Hedgehogs

Hedgehogs have an unusual dilemma…

It’s funny that when one preaches a series about something everything reminds one of whatever the topic happens to be.

If you are looking at buying a particular kind of truck you’ll see one every block, if you think “I haven’t seen so-and-so in awhile” you’ll run into them at the store, it’s just funny how it works.

Sadly, I’m preaching a series about being passive aggressive. I’m not sure what I was thinking, but it’s fairly predictable that all the passive aggressive nutbars come out of the woodwork right about the time I’m like “Hey. You know what people need to NOT be? Passive aggressive! I should totally preach a series about that!”

Stupid.

Oh well I’m into it now and might as well finish.

I feel like it’s the disease everyone is ok with in our society and if there’s one thing I know, it’s that you can’t get cured of something you don’t think you have. IE you will never go to the doctor if you keep telling everyone your leg is probably ok when it now bends in both directions and didn’t used to.

Passive aggressiveness is an extremely difficult disease to self diagnose because the first thing is does is make you blind to YOU. It’s a survival instinct.

I know what you’re thinking: your husband MUST be one of these. Well, get him to Venue and I’ll preach to him. About the final instalment of the series it will slowly dawn on you that perhaps you should have payed attention from the start, but you’re an old hand at creating a story where you’re the hero/victim every time and he the villain. Aaaand it’s probably easier to fire a whispered salvo like “I’ll bet Pastor Corey is the passive aggressive” because it’s normal for you to stage arguments with a weird fake silly selfish version of someone in your head that you win every time.

I have experience with PA’s y’all. I have EX    PER    I    ENCE. I know all the tricks.

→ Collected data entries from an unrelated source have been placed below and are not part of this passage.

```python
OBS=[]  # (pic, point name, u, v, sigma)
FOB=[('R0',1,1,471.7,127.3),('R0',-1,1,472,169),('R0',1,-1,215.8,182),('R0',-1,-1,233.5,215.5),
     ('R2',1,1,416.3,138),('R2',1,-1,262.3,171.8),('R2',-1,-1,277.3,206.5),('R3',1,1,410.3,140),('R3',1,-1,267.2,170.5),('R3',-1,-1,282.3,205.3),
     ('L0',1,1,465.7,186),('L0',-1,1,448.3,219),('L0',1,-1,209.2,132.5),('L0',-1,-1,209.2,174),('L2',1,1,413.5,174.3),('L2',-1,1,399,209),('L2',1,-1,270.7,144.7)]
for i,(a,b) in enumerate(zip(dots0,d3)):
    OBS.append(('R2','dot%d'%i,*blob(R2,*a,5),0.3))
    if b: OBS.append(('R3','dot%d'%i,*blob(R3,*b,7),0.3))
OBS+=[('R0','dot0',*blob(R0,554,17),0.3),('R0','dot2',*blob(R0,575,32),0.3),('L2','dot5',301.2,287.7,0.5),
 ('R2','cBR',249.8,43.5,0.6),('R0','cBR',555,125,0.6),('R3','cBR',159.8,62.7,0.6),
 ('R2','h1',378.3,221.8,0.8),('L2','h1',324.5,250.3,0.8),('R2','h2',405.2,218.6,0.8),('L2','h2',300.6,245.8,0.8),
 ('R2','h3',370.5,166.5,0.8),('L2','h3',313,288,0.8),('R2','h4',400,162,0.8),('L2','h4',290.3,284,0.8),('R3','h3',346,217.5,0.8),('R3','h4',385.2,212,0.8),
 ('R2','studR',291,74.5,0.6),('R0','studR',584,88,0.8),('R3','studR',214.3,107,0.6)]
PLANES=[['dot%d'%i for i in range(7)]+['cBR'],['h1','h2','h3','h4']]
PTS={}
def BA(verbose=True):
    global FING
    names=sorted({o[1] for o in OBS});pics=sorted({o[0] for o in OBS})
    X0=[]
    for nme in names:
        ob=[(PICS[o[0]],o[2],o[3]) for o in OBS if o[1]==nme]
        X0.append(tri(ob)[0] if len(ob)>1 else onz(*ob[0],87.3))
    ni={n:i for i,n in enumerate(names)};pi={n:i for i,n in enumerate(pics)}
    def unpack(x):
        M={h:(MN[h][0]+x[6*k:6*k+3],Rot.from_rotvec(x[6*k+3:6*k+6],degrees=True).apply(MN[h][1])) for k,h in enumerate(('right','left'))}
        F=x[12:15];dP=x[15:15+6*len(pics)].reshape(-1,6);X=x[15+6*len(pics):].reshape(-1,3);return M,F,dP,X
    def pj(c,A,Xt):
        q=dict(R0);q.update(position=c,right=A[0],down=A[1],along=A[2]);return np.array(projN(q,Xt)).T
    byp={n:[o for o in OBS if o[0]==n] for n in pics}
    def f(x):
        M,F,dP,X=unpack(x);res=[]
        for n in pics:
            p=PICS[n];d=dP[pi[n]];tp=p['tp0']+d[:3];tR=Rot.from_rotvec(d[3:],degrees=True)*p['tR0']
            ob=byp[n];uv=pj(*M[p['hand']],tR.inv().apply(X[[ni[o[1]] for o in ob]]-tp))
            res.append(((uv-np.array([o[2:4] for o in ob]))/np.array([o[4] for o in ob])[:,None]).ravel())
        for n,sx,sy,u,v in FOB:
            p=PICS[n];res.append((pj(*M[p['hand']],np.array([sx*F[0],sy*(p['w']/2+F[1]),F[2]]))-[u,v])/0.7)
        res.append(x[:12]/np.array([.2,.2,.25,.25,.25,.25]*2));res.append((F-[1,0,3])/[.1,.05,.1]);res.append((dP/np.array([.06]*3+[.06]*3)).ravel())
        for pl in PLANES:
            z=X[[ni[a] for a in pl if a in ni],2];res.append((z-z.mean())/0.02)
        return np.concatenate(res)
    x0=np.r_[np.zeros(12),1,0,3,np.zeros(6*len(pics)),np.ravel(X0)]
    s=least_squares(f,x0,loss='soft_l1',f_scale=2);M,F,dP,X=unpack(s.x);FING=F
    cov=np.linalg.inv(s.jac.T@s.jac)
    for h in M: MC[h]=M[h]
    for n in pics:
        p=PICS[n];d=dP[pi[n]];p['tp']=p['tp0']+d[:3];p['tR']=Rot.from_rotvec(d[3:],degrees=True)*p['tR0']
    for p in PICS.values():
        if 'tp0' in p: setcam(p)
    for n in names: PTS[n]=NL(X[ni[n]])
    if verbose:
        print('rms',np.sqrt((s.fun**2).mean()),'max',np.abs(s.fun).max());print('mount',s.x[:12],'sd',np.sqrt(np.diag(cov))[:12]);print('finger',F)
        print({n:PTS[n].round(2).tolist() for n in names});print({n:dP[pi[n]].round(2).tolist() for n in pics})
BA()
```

Of course you don’t start as the bitter victim you find in the mirror, it began when some form of childhood hurt was done TO you. But the next step you naturally take (especially if you’re introverted) is a crucial, if ignorant error: you develop a private room for dealing with pain that has one occupant. A private clinic with one doctor/patient. You become the diseased physician.

You’re the only one who knows how to protect you right? Right! Can’t trust no one!

This might actually have been true to your story long ago, but it becomes your Achilles heel in the end.

 

When your private process has been poured in concrete you create a layer of safety around yourself that no circumstance or person can really invade.

Perhaps you’ve spotted it’s fatal flaw? The trouble is no circumstance or person can enter under anycircumstance. You don’t get to selectively numb emotions(Brené Brown).

You’ve created what amounts to a tomb.

What stops the rot or rut that happens to everyone mentally or emotionally if you’re all by yourself encased in concrete? Nothing of course! Nothing can.

What cures you when you get sick? Nothing because you fell for a lie who’s only admission fee was that YOU protect YOU best. But what happens when YOU become your worst enemy?

It’s the perfect storm. Somehow forever betrayed by everyone in your life whose common denominator is… you.

You withdraw when you should push on.

You freeze when you should move.

You start to internally resist everything that doesn’t come from within you.

But everyone you love is OUT THERE.

It’s not that theyleave you, rather you said “I do” but never did. You left first before they even knew you, but they don’t begin to suspect it because why would someone offer something they never had any intention of giving?

Their entire premise was to pull you close to protect you, but your entire premise was to keep them at arms length to protect yourself FROM them.

Look, I was just a straight up aggressive who was lucky enough to have a strong dad who didn’t put up with much. An aggressive kid’s way of learning is basically begging to be disciplined, but a passive aggressive learns something much harder to pinpoint.

They learn to hide.

Then eventually they get mad when everyone stops hide and seeking because healthy people don’t like trying to find and appease your inner child’s warped sense of safety.

When someone gets too close you just change the rules, but there are no winners then.

We all start as children but some of us morph into hedgehogs. Something painful happens and we start growing quills, and so do the people around us. This presents a problem when the temperature of life drops because humans were created for connection, but every time you get cold and come inside another hedgehogs quills stabs you or you stab them.

Do we stay alone outside where it feels safer and freeze or do we come inside and risk the immediate pain of being a flawed person living with flawed people?

Both hurt, but only one kind of pain can be recovered from.